Overall there was consensus that a slow recovery is underway however many operators are still delivering substantial losses and freight rates, particularly in the container sector, are likely to be very volatile in some trade lanes. I have personally seen this volatility and you have to be right on your game!

The volatility is being caused by carriers who have been hiking rates in order to try and get back into profitability and fluctuations in shipping capacity. Rate hikes the past 6 to 8 months has been due to carriers cutting their capacity as they have laid up vessels to ride out the downturn. The rules of "supply and demand" have kicked in.

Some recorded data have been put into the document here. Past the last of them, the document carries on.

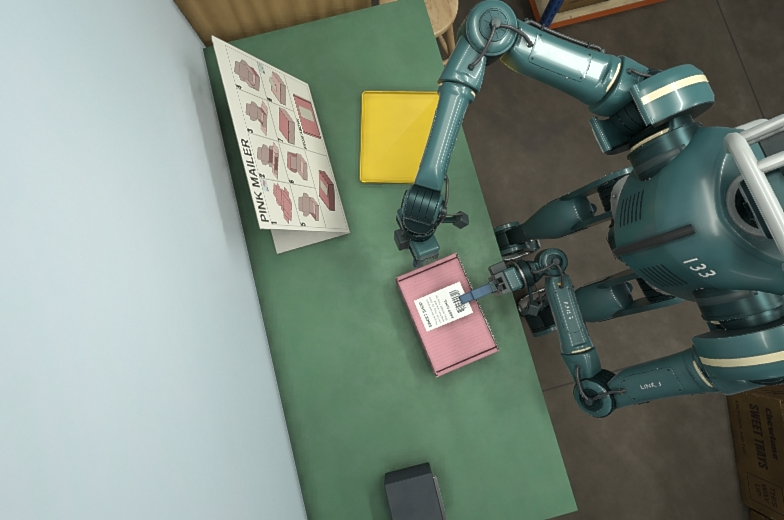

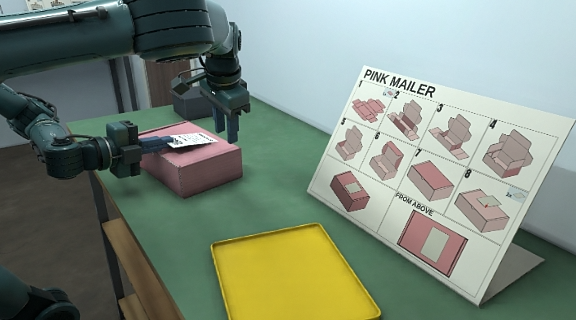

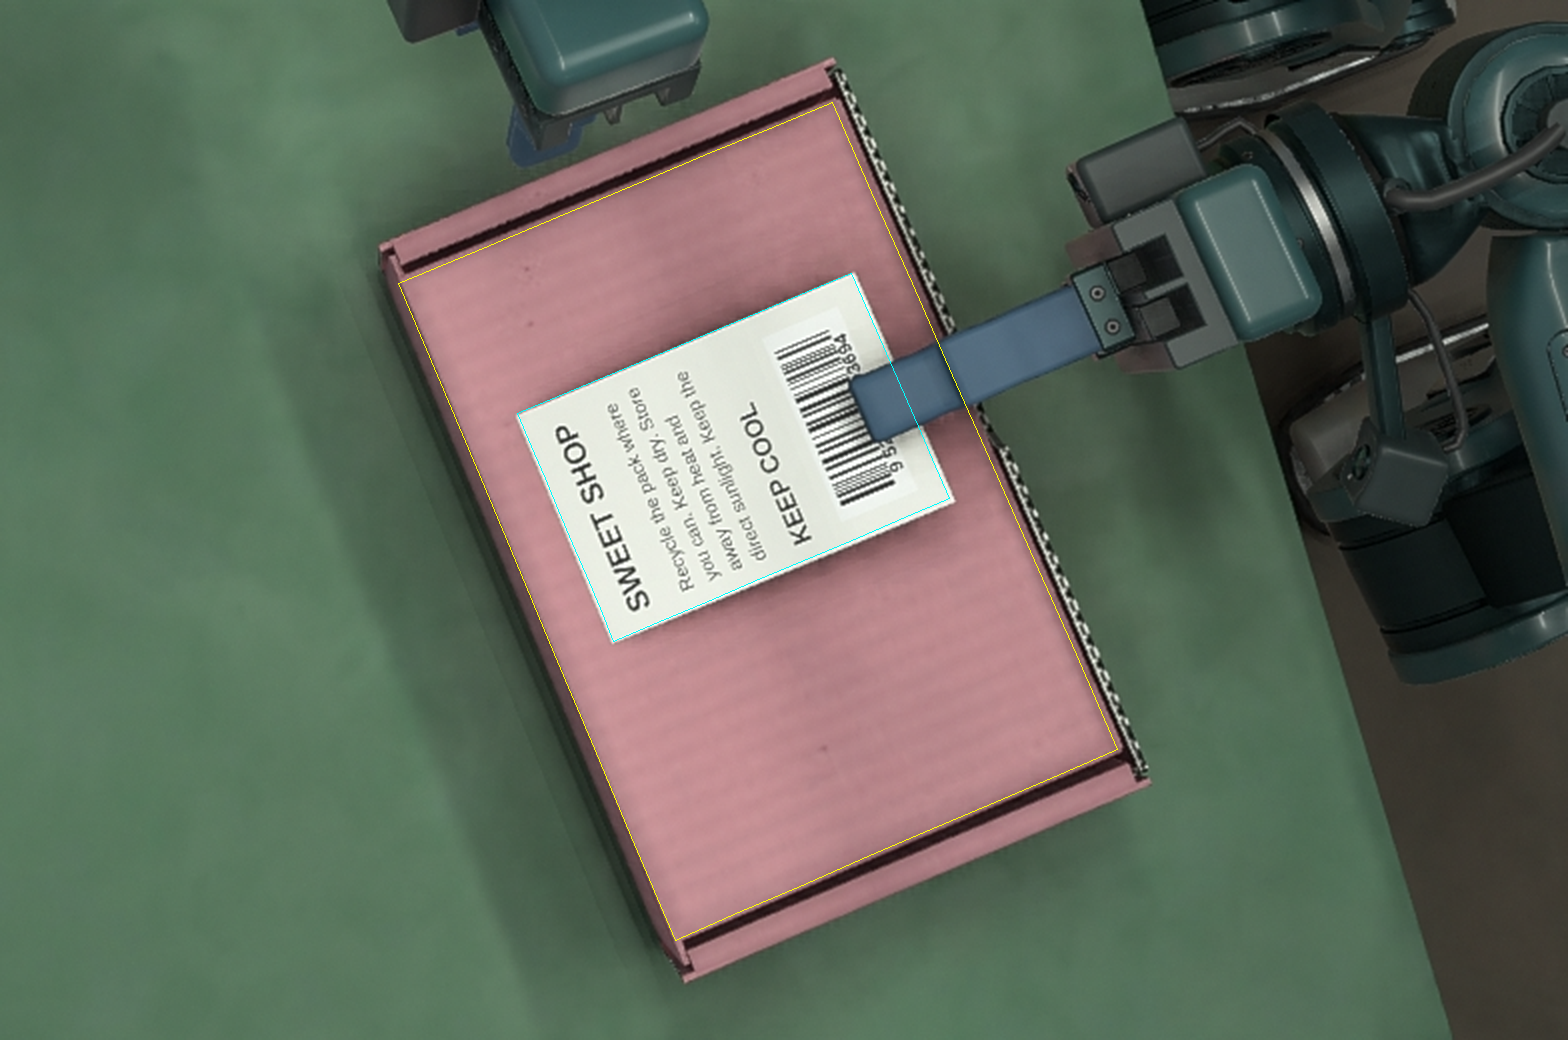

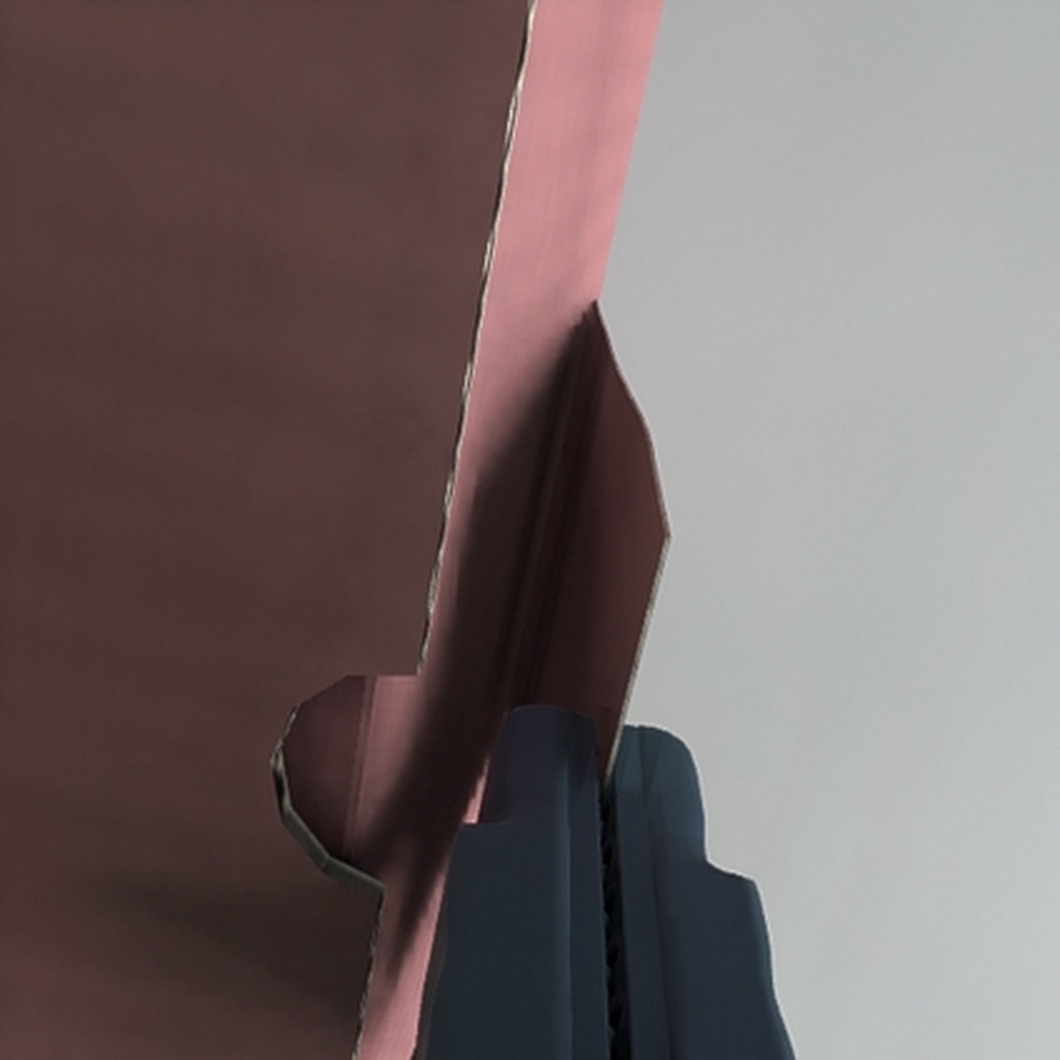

Capacity is now growing again though. Some carriers have started reactivating some of the ships they have laid up while at the same time there are new container ships being delivered from the ship yards that were ordered years ago(pre GFC) which are increasing capacity. HSBC report that most of these vessels are destined for Europe/Asia tradelanes. Rates have already dropped by about 10% as a result. Good news for shippers and freight forwarders. Overall it is concerning that there is still massive over-capacity in shipping globally.

We are also seeing the RoRo carriers contemplating bringing more vessels out of "lay up" so I suggest we will see similar volatility in freight rates in this sector soon which is likely to continue until demand and capacity stabilises.

Recovery in the bulker and tanker trades seems be happening faster and in fact the ship yards reported a preference to work in these sectors. The ship yards received almost no orders in 2009 and suffered from substantial deferments of orders as well.

So, all in all, still interesting times for shipping but I am heartened that recovery seems to be slowly underway even if there are still some rough seas ahead for a while.

All for now,

Brad Skelton

The Shipping Bloke.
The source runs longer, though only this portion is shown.